Morgan Stanley: What’s Coming To Commercial Real Estate Will Be Worse Than The 2008 Financial Crisis

Morgan Stanley: What’s Coming To Commercial Real Estate Will Be Worse Than The 2008 Financial Crisis

commercial real estate crisis

Business space for rent in Boston, Sept. 2, 2020. (AP /Steven Senne, File)

More than 6 million U.S. households lost their homes to foreclosure during the residential real estate disaster of the Great Financial Crisis, but an investment officer at Morgan Stanley, a Big 4 investment bank, predicts that what’s coming for commercial real estate will be worse.

Lisa Shalett, the chief investment officer for Morgan Stanley Wealth Management, said she sees a wipeout of office properties with vacancy rates close to a 20-year high.

“MS & Co. analysts forecast a peak-to-trough CRE price decline of as much as 40 percent, worse than in the Great Financial Crisis,” Shalett wrote in the weekly Global Investment Committee note, Yahoo Finance reported.

If that happens, Shalett said, the trickle-down distress will hurt landlords, the bankers who lend to them, business communities, private capital funders, and owners of underlying securities. Tech and consumer discretionary sectors will not be immune, she said.

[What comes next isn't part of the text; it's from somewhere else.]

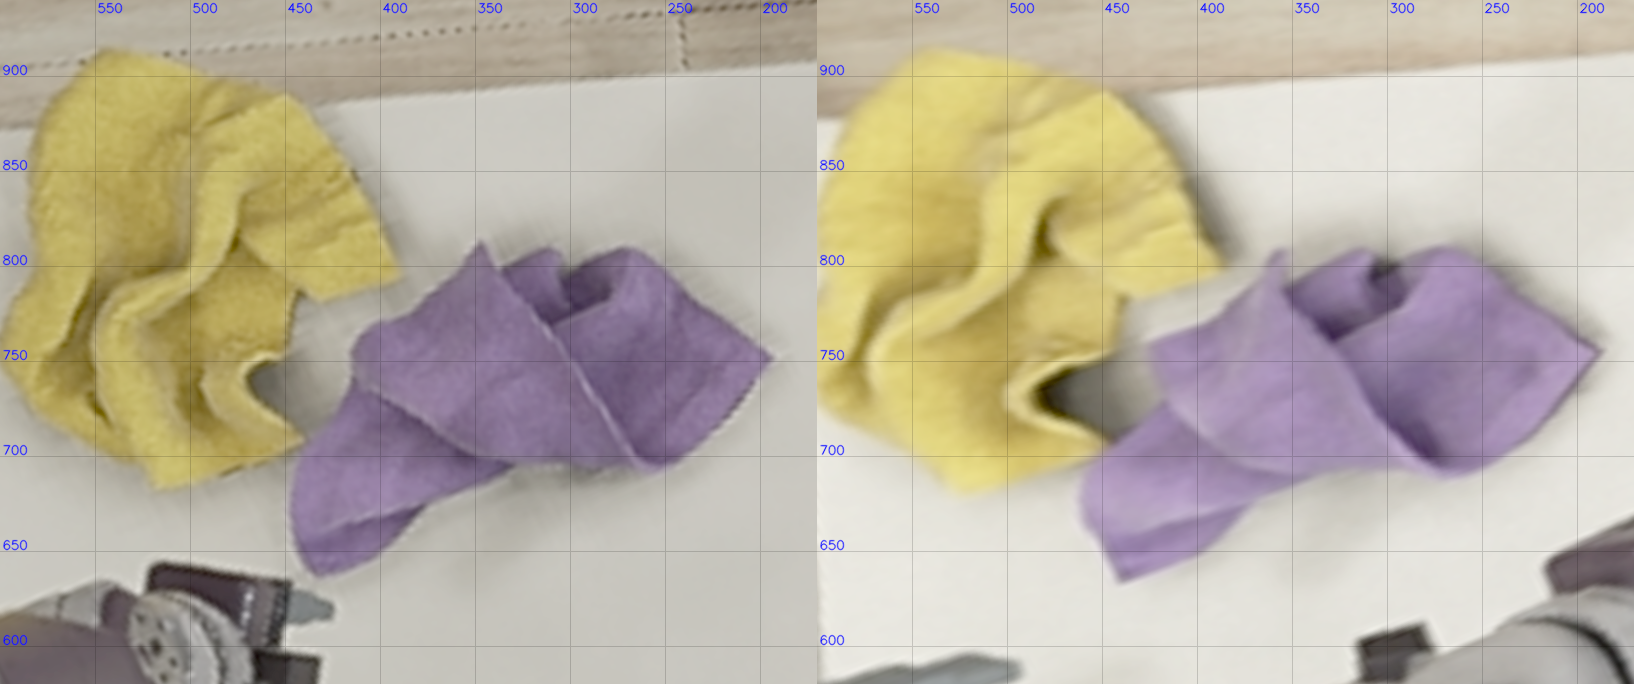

Already hit hard by the covid-era shift to remote work that brought rising vacancy rates and falling property values, the commercial real estate market faces a “huge hurdle” with refinancing in the face of rising interest rates, according to Shalett.

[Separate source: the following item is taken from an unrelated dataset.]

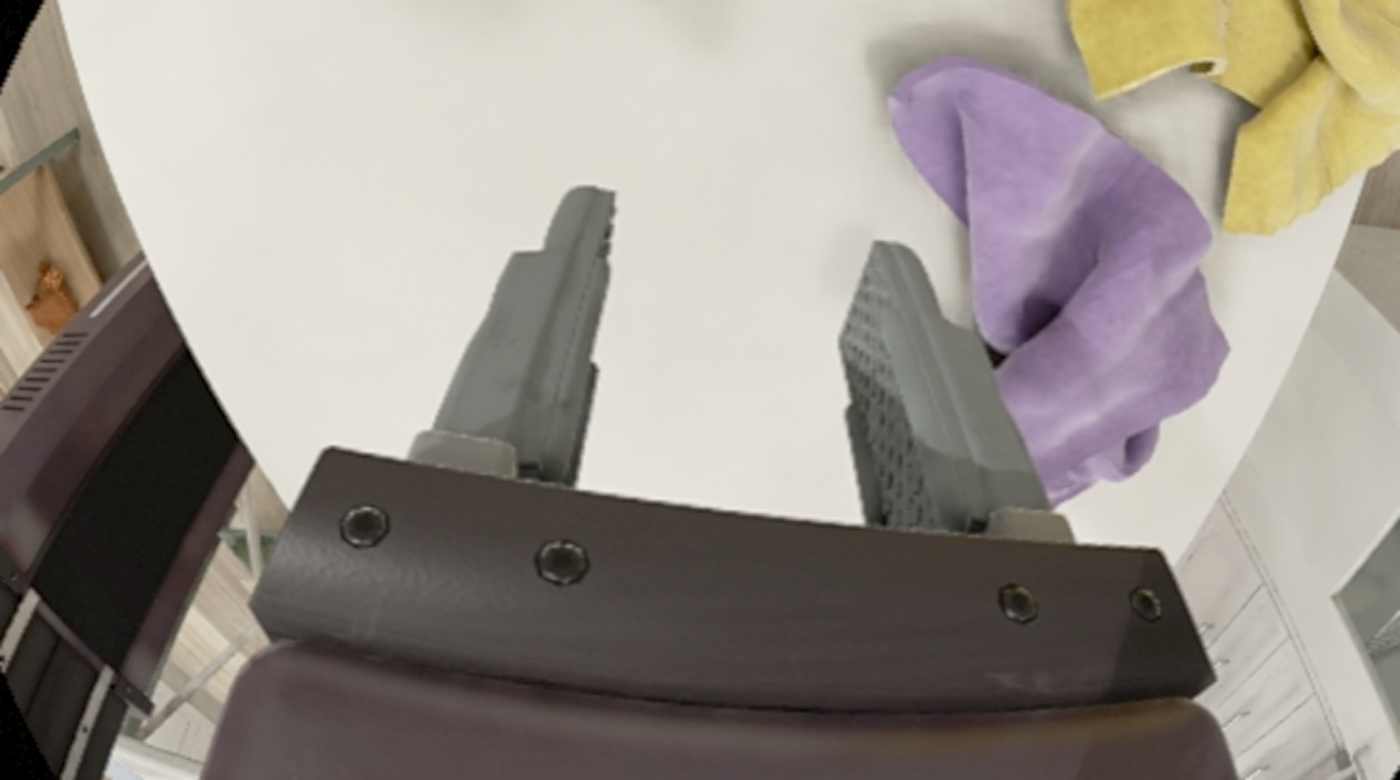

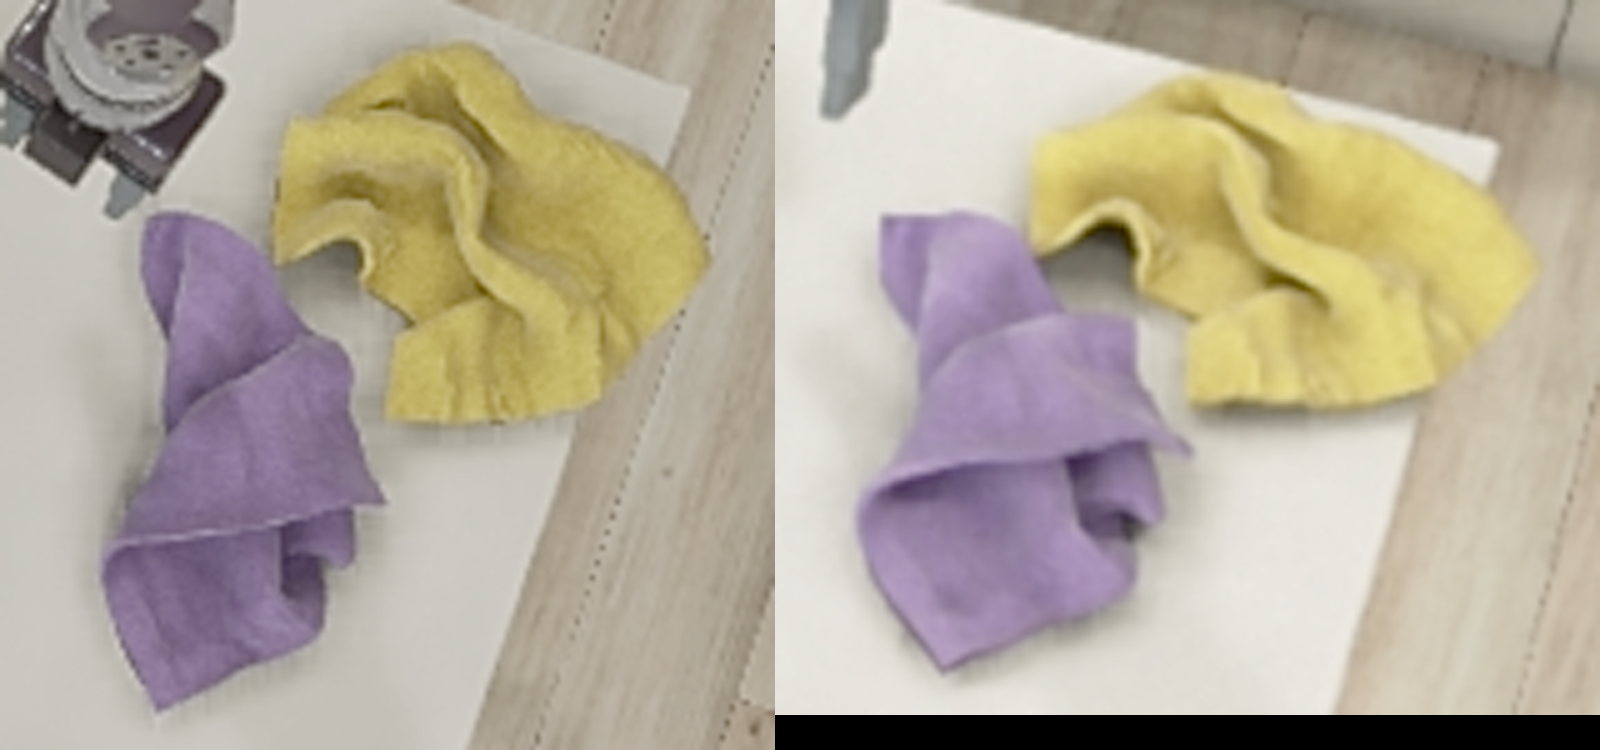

“More than 50% of the $2.9 trillion in commercial mortgages will need to be renegotiated in the next 24 months when new lending rates are likely to be up by 350 to 450 basis points,” Shalett wrote.

Regional banks, which accounted for 70-to-80 percent of all new loan originations in the past cycle, are especially vulnerable in the current economy, as evidenced by the collapse of three midsize banks in the space of a week in March. Silicon Valley Bank and Signature Bank saw a run on the bank. First Republic Bank‘s credit rating was downgraded on fears it could suffer the same fate.

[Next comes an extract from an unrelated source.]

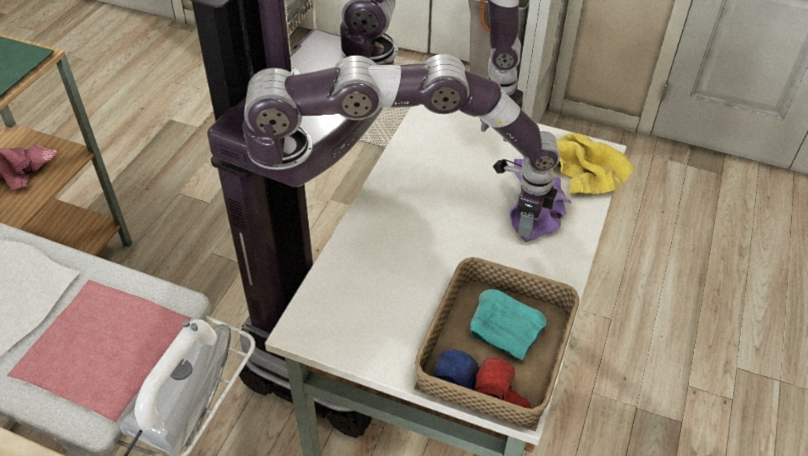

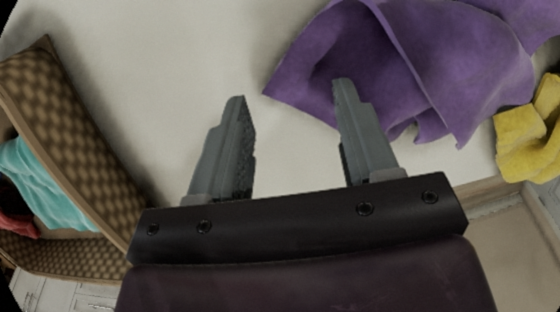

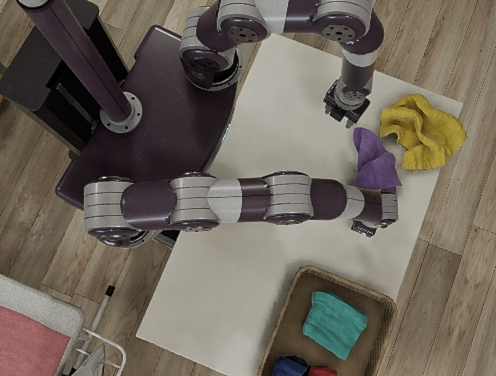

Investors worry that the entire U.S. financial system is at risk if nervous depositors decide to move their money to bigger banks.

Tighter lending standards for the commercial real estate market are expected, Fortune reported, and are already in place with the Federal Reserve raising interest rates to try and lower inflation. The banking crisis is expected to exacerbate the existing lack of liquidity. That will increase the risk of defaults, distress, and delinquencies in an industry built largely built on debt, experts previously told Fortune.